YU-KI:彼はウツさん(宇都宮隆)のサポートもしていますし、ディナーショーでもピアノを弾いてもらっているので、なんかもう親戚みたいな存在なんです(笑)。なので、自由に作ってもらいました。彼ならではの品のあるサウンドに仕上がったと思います。そうそう、今回のリアレンジはどれも、オリジナルの良さを残しつつ、アレンジャーの個性も注ぎ込んでもらうことが課題でした。全体的にそのバランスがうまく取れたんじゃないかなと思います。
歌という仕事が好きですし、やれていることが本当に幸せなんです
――さて、30周年の一連の活動が一区切り着きました。改めて今、どんな未来を描いていますか?
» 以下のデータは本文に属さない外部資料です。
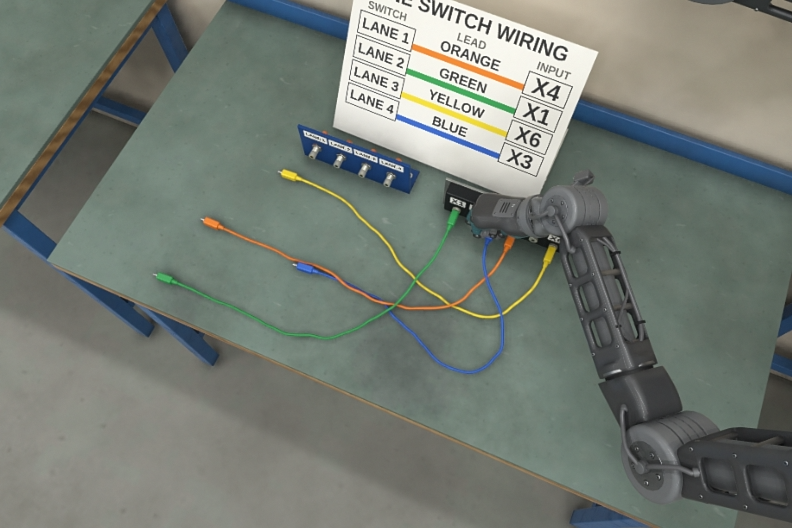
YU-KI:30周年の日本武道館公演には、楽しいだけじゃない、なんかとてもハッピーな“気”であふれていたなと、今だに思うんですね。ファンのみなさんも余韻を長く味わってくださっているようで、「ああ、共有できているんだな」と、そこもうれしく思っています。これから35、40と数字は進んでいくわけですけど、今はもうその道のりを、地に足をつけて丁寧に生きていきたいと思うのみです。そもそもが音楽ファンですし、さらに音楽が好きになっていることは間違いないので、そこも大事にしながら。チャレンジすることも常に恐れずにいたいです。
――生き方が、音楽、歌になっていくと?
YU-KI:昔から「歌は心だ」と言われていますよね。素敵な言葉ですけど、心がそのまま出てしまうという意味で、歌う側にとっては怖い言葉でもあります。でも、人の心をなんらか動かすことのできるこの歌という仕事が、私は好きですし、やれていることが本当に幸せなんです。「TRFを聴いて、頑張れそうな気がしてきました」などと言っていただけることが、すごくうれしい。だから、私自身がまず健やかな心でいられるように、自分をよく見て、認めてあげて、時には叱咤激励し、時には「今日はもう寝なさい」と労りながら、ここからまた日々を大切に紡いでいきたいと思います。